The Centers for Medicare & Medicaid Services (CMS) has issued its final rule updating the Home Health Prospective Payment System (HH PPS) for 2012. In a press release, CMS noted that the final changes are a result of the agency seeking to “improve payment accuracy” while still supporting patient access.
The updates include a payment decrease of about 2.31 percent, or $430 million. The 2.31 percent decrease is the consummation of a 1.4 percent payment update, the wage index update and the case-mix coding adjustment.

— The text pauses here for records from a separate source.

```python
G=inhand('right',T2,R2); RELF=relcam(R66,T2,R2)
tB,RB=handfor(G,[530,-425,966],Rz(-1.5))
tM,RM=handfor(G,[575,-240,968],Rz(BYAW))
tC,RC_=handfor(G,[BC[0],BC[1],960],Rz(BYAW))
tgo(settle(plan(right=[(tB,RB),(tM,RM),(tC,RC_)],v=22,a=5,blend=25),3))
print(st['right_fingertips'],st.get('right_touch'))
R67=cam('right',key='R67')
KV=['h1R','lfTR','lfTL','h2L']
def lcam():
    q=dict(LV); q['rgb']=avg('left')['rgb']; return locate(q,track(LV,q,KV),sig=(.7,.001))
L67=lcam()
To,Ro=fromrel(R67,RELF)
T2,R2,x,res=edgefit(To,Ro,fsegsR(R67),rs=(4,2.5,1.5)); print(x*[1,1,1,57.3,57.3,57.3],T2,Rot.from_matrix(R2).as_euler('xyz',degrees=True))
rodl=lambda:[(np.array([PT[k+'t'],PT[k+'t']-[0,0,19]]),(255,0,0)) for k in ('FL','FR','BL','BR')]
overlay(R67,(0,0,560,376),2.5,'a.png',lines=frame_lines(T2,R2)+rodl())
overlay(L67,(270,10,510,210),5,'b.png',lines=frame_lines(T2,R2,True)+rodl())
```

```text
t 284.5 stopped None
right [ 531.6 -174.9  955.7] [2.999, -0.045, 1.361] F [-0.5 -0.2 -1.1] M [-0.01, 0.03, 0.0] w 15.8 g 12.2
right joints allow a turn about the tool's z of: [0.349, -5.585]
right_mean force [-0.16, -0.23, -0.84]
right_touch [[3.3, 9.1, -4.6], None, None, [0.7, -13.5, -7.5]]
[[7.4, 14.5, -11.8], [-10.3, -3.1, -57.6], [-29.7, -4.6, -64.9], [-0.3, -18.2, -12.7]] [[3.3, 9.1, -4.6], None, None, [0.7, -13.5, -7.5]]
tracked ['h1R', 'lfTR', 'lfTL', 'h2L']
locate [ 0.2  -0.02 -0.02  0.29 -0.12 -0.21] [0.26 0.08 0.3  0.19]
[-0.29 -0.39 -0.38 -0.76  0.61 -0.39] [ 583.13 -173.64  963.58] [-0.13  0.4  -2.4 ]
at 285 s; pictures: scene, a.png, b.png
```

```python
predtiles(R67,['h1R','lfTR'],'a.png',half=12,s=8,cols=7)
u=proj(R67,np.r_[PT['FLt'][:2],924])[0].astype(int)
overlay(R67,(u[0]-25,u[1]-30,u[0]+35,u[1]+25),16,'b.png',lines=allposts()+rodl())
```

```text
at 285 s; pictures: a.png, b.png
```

Part of the final rule includes the removal of two codes for hypertension, more flexibility regarding face-to-face encounters, lowering payments for high therapy episodes and recalibrating the HH PPS case-mix weights “to ensure that these changes result in the same amount of total aggregate payments. These changes are intended to increase payment accuracy and reduce the growth in aggregate case-mix that is unrelated to changes in patients’ health status.”
CMS took the advice of some of the rule commenters and decided to phase in the HH PPS rates over two years: A 3.79 percent reduction in calendar year 2012 and an additional 1.32 percent in CY 2013.
“We believe that by phasing-in the reductions over CY 2012 and CY 2013, we allow (home health agencies) an opportunity to adopt process efficiencies associated with the CY 2011 mandates prior to imposing the full 5.06 percent payment reduction,” CMS said in its final rule.
In the run-up to the final rule release, home health agencies have been warning that CMS’ proposed changes to Medicare payments to home health agencies will have disastrous results for them. An analysis done earlier this fall by home health industry trade group, the National Association for Home Care & Hospice (NAHC), found that half of home health agencies would face negative Medicare financial margins if CMS’ proposed rule was finalized without changes.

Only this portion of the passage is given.